BRE officially opened a brand-new acoustics laboratory in time for the anniversary celebrations – a state-of-the-art test facility for assessing the ability of products, such as floor or wall panels, to prevent the transmission of sound between rooms. It also contains a plug panel system for the less labour-intensive testing of smaller products such as doors and windows.
This is in addition to another brand new anechoic chamber, a completely silent and echo-free sound testing space used for a range of acoustic tests, such as assessment of the performance of fire alarm sounders.
 Structural test hall
 Burn Hall
A unique Xylarium displaying 30,000 timber specimens.
But it’s not only the demonstration buildings that provoke interest; the landscaping has been carefully designed to feature a variety of SUDS products, green roofs, a swale, permeable blocks, resin paving systems and biodiversity innovations.
History buffs may also be excited by the Park’s scale model of the Mohne Dam which was built in secret in late-1940 and used in the very initial experiments that led Barnes Wallis to develop the Dambusters’ famous bouncing bomb.
Some of the buildings that can be explored as part of a tour include:
This was the winner of the Mail on Sunday’s 2007 Home for the Future design competition.

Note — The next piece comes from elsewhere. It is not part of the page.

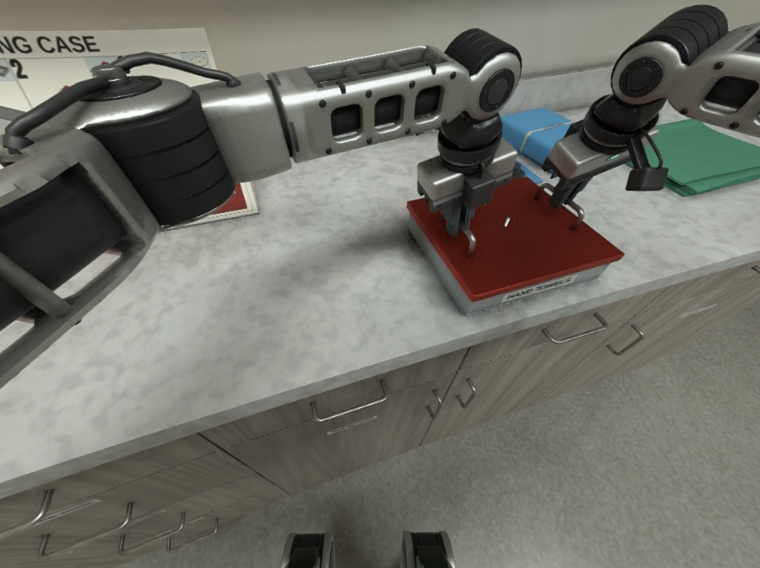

Created with urban living in mind, it was the first home by a mainstream housebuilder designed to Level 6 of the Code for Sustainable Homes.
 Hanson EcoHouse
This house aims to demonstrate the practicality and affordability of whole life sustainability for modern housing. It was built in 2009 by the National Non-Food Crops Centre (NNFCC) with renewable low carbon materials such as wool and hemp.
 Sigma Home
Comprising two units, one complete and one left unfinished to reveal its innovative features, the Sigma Home was the first house in the UK designed to Level 5 of the Code for Sustainable Homes. A local family occupancy tested it for two weeks each season over the course of a year, with the findings used for future home designs from the Stewart Milne Group.